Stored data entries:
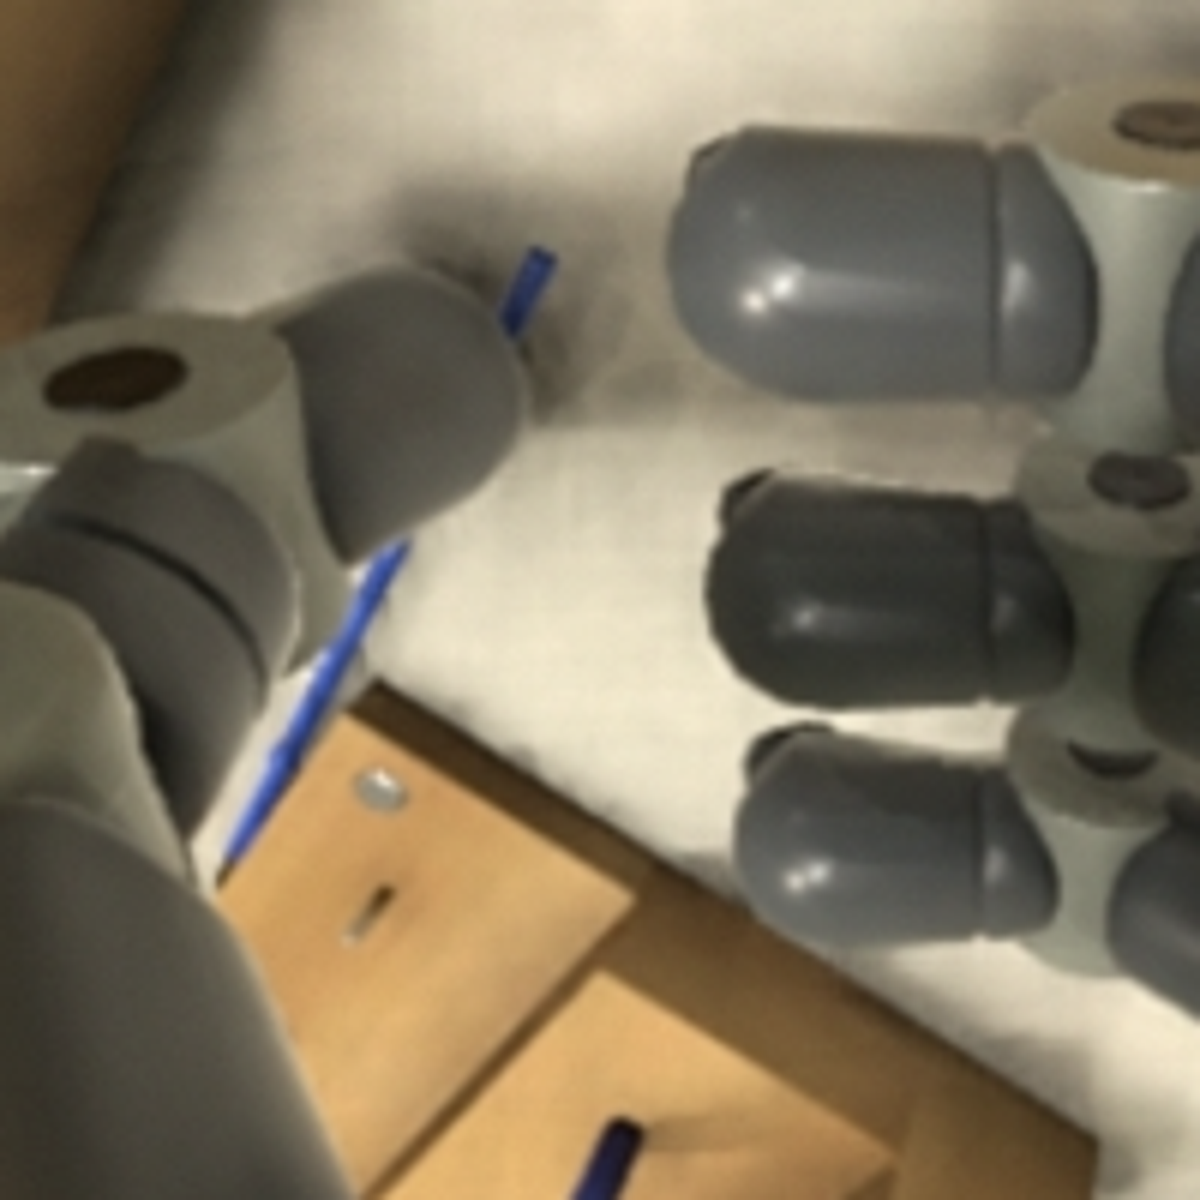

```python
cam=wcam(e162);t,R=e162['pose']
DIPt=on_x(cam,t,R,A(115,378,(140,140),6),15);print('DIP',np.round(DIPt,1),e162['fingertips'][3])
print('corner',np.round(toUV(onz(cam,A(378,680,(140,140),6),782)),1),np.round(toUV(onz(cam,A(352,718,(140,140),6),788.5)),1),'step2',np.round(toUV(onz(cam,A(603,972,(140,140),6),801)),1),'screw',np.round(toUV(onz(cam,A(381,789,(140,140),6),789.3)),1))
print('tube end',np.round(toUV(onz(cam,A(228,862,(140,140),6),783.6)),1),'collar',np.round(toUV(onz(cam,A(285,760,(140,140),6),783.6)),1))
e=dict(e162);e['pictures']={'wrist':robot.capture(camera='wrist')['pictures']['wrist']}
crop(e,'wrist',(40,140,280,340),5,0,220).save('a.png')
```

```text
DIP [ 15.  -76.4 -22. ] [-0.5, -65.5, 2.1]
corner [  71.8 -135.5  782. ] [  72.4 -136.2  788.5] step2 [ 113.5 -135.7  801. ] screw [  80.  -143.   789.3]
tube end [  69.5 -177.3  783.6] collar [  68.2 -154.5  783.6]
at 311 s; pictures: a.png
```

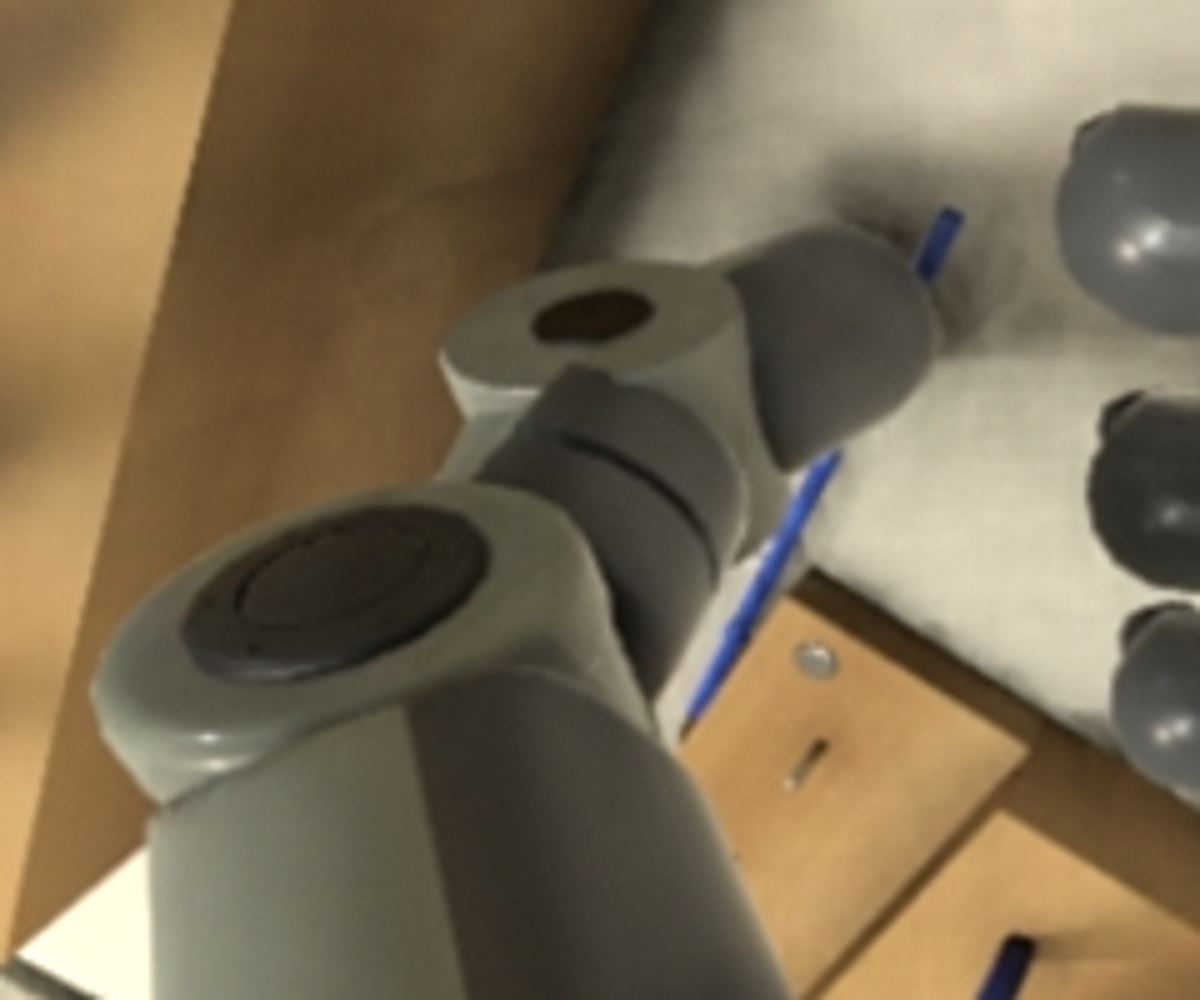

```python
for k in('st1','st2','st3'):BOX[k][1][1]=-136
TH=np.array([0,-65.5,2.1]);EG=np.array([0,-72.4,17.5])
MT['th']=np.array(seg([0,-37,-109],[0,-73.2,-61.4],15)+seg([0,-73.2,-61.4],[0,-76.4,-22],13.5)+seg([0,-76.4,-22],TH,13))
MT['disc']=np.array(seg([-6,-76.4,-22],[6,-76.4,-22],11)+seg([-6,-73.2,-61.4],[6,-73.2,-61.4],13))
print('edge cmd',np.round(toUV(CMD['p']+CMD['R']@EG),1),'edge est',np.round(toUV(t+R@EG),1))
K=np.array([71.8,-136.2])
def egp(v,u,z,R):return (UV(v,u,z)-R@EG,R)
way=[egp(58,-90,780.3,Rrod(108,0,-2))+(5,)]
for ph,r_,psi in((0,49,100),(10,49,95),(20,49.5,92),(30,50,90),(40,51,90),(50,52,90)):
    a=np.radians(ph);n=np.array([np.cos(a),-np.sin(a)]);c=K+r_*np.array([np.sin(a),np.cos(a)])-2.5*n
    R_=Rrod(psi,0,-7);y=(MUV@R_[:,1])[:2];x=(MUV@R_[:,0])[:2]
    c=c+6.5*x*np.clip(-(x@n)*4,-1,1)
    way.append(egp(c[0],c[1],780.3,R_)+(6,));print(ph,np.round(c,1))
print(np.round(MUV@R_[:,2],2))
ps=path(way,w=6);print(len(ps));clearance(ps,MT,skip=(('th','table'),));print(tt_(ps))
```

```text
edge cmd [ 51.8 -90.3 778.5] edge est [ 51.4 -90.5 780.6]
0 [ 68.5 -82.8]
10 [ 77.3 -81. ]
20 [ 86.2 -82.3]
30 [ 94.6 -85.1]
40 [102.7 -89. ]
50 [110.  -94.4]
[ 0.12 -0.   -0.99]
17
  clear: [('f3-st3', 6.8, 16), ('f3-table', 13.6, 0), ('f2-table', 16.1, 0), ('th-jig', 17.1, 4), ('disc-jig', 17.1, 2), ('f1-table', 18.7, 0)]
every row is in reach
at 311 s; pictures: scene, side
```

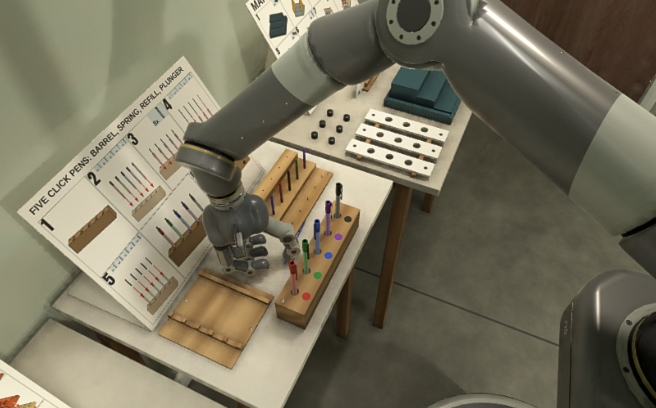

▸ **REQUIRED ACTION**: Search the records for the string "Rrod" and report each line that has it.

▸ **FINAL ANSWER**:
way=[egp(58,-90,780.3,Rrod(108,0,-2))+(5,)]
    R_=Rrod(psi,0,-7);y=(MUV@R_[:,1])[:2];x=(MUV@R_[:,0])[:2]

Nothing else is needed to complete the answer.